- Ingrid Bergman and Anthony Quinn in A Walk in the Spring Rain
- Directed by: Guy Green
- Written by: Stirling Silliphant
- Based on: A Walk in the Spring Rain 1966 novel by Rachel Maddux
- Produced by: Stirling Silliphant
- Starring: Anthony Quinn Ingrid Bergman
- Cinematography: Charles Lang
- Edited by: Ferris Webster
- Music by: Elmer Bernstein Don Black
- Distributed by: Columbia Pictures
- Release date: April 9, 1970 (Knoxville);
- Running time: 98 minutes
- Country: United States
- Language: English

= A Walk in the Spring Rain =

1970 film by Guy Green

A Walk in the Spring Rain is a 1970 American romantic drama film in Eastmancolor made by Columbia Pictures, directed by Guy Green and produced by Stirling Silliphant, from his own screenplay based on the novel by Rachel Maddux. Outside location scenes were filmed in New York City, the Great Smoky Mountains National Park, Gatlinburg, Tennessee and Knoxville, Tennessee.

The film stars Ingrid Bergman and Anthony Quinn, with Fritz Weaver, Katherine Crawford, and Virginia Gregg. The music score was by Elmer Bernstein and the cinematography by Charles Lang. Martial arts superstar Bruce Lee, a personal friend of producer Stirling Silliphant, choreographed the fight between Will Cade (Anthony Quinn) and his son.

==Plot==
Libby Meredith and her law-professor husband, Roger, 52, move from New York to a small house in the Tennessee backwoods during a snowy winter. Their married neighbor, Will Cade, is attracted to Libby and very helpful and friendly to them. While her intellectual husband is busy writing a book, Libby comes to like the country life and finds herself attracted to Will's rural sensibilities, culminating in a brief affair.

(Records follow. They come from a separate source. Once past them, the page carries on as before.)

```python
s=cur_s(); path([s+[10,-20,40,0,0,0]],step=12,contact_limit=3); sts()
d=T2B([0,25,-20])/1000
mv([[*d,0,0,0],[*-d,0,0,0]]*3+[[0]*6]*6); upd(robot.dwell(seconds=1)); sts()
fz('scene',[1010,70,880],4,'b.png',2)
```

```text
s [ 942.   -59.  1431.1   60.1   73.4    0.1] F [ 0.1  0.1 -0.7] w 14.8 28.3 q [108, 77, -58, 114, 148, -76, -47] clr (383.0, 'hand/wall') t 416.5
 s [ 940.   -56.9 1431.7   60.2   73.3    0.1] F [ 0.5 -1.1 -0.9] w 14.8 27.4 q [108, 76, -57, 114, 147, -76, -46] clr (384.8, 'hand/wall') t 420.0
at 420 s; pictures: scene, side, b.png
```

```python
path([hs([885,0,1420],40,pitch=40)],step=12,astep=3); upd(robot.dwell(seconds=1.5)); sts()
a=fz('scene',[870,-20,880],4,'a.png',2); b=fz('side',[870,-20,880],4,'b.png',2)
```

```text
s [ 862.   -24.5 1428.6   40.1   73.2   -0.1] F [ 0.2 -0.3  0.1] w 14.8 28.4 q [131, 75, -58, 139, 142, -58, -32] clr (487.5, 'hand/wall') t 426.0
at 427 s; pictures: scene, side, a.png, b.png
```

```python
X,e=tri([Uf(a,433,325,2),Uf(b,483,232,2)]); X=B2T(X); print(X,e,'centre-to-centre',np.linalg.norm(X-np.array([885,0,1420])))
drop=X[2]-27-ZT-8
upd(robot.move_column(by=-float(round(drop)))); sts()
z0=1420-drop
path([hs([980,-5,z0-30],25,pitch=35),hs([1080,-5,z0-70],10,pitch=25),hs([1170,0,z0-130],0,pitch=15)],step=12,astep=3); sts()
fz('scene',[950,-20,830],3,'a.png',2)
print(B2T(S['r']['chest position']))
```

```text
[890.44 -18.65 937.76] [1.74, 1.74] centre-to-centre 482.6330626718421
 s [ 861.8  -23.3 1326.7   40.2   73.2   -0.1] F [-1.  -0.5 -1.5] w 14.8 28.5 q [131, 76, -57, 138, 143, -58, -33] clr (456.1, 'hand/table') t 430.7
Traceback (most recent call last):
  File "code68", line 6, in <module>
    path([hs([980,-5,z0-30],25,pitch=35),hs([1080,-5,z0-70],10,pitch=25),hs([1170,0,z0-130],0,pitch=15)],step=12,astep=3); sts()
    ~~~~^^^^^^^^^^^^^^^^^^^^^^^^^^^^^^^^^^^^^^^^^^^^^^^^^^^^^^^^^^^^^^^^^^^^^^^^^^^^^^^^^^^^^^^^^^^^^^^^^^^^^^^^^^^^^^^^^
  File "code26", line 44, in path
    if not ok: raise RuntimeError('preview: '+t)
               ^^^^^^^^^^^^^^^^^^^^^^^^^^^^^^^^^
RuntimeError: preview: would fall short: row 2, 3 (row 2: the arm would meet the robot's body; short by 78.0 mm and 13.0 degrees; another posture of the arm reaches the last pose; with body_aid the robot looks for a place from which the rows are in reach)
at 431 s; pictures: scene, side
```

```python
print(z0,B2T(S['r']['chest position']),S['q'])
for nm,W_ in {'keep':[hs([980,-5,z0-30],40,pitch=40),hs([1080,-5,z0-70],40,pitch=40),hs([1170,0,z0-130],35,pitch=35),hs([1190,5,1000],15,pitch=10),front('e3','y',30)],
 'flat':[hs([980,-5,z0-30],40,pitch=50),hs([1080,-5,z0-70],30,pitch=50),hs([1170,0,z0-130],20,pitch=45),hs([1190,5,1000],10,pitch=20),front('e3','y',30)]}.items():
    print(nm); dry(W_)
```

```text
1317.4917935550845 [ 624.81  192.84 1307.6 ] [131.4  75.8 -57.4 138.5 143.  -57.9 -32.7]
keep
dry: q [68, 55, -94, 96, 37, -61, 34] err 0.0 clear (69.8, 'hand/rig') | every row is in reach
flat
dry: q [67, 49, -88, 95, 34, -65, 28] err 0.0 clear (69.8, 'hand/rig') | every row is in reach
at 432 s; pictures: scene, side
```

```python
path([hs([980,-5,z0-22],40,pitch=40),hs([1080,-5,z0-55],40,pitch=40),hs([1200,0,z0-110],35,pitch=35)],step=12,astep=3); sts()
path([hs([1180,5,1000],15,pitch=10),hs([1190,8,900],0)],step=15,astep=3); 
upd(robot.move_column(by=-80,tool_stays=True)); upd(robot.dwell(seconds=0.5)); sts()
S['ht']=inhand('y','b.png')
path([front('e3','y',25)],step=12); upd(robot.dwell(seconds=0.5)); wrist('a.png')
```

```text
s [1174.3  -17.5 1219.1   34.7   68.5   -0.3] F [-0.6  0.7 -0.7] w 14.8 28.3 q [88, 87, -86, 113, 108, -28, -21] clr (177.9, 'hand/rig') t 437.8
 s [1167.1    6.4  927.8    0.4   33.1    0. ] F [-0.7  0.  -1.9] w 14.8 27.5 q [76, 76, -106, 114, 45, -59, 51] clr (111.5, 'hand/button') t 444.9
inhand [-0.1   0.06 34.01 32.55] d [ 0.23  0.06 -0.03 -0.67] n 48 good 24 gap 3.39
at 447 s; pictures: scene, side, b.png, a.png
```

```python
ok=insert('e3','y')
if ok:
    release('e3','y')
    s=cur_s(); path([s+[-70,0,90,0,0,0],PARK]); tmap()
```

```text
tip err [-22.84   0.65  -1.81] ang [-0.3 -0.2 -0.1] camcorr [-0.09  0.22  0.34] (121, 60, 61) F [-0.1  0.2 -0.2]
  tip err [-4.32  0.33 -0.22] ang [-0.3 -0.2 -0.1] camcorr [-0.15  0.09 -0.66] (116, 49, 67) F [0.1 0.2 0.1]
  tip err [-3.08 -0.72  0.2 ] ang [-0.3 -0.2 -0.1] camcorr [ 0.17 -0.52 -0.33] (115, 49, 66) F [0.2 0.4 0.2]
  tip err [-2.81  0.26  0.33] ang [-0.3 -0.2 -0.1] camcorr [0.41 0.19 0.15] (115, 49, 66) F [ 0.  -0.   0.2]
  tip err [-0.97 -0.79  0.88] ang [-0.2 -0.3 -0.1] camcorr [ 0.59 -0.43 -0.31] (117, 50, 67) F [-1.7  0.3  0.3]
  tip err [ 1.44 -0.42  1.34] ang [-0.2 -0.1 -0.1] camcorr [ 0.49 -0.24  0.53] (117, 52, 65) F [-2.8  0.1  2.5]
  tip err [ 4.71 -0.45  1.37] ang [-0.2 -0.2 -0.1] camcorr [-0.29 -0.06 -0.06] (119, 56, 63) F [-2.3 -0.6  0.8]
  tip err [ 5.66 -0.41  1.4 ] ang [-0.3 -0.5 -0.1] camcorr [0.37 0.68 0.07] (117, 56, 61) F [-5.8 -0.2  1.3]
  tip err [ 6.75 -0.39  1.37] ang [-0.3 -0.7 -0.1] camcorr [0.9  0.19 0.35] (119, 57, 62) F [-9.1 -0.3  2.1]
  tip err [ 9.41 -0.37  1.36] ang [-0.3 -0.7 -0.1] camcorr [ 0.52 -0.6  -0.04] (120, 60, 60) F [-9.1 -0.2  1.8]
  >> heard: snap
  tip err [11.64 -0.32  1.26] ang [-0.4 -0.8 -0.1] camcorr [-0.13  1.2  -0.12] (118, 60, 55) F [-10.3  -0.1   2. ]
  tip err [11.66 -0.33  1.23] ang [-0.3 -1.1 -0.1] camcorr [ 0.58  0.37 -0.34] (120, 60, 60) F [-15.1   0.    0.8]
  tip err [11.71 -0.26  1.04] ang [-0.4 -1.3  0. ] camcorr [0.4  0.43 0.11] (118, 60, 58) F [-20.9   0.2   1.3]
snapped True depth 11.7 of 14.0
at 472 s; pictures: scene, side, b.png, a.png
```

Libby is surprised when her daughter, Ellen, arrives to ask them to return to New York so Libby can help raise grandson Bucky while Ellen attends Harvard Law School. Will's erratic son, who had seen his father and Libby embracing in the woods, molests her when she is out walking. Will rescues her but accidentally kills his son in rescuing her from his clutches. After attending the funeral, the disillusioned Merediths decide to return to New York because they have drifted apart, Roger has failed to finish his book, and Ellen needs Libby for Bucky. When Libby bids the Cades goodbye, he follows her for a private conversation and says he will wait for her to return, but she says she no longer believes in miracles. The last scene, very similar to the first one, shows Libby wearing the same clothes and picking up Bucky from school, and part of the song "A Walk in the Spring Rain" plays over the end credits.

==Cast==
- Anthony Quinn as Will Cade
- Ingrid Bergman as Libby Meredith
- Fritz Weaver as Roger Meredith
- Katherine Crawford as Ellen Meredith
- Tom Holland as Boy (as Tom Fielding)
- Virginia Gregg as Ann Cade
- Mitchell Silberman as Bucky
- Janet Nelson Chadwick as Singer at Festival (segment "Oh Shenandoah")

==Production==
Writer-producer Stirling Silliphant heard about Bergman's interest in the 1966 Rachel Maddux novel, A Walk in the Spring Rain, and she joined the project. It was her first American film in more than 20 years. Silliphant and would-be director Kevin Billington had a creative disagreement, and Guy Green directed. Green said he made it to work with the stars.

Production was slated for West Virginia, but was moved to the Tennessee part of the Great Smoky Mountains and the national park, primarily the Cades Cove area. Some filming was done in nearby Knoxville and in Gatlinburg, which borders the park; the Merediths spend a weekend at the Gatlinburg Motor Inn (now The Gatlinburg Inn) on Parkway and do some shopping along the street. Rehearsals began in April 1968, and principal photography started in April 1969. It moved to New York City in May or early June and was delayed a day when thieves stole $250,000 worth of equipment. Replacement gear was brought in from Los Angeles.

==Release==
The world premiere was held April 9, 1970 at the Capri 70 theatre, as part of Knoxville's annual Dogwood Arts Festival. It grossed $17,561 in its opening week, a Knoxville record, and expanded into other theaters in the South East of the United States. "Critical reception was largely negative, and the film proved to be a commercial failure," according to the American Film Institute Catalog of Feature Films. A book, Fiction Into Film: A Walk in the Spring Rain, was published in 1970 by the University of Tennessee Press. It included Maddux's novel, Silliphant's screenplay, and commentary by Neil D. Isaacs "on the fashioning of the script and various stages of production," according to Variety.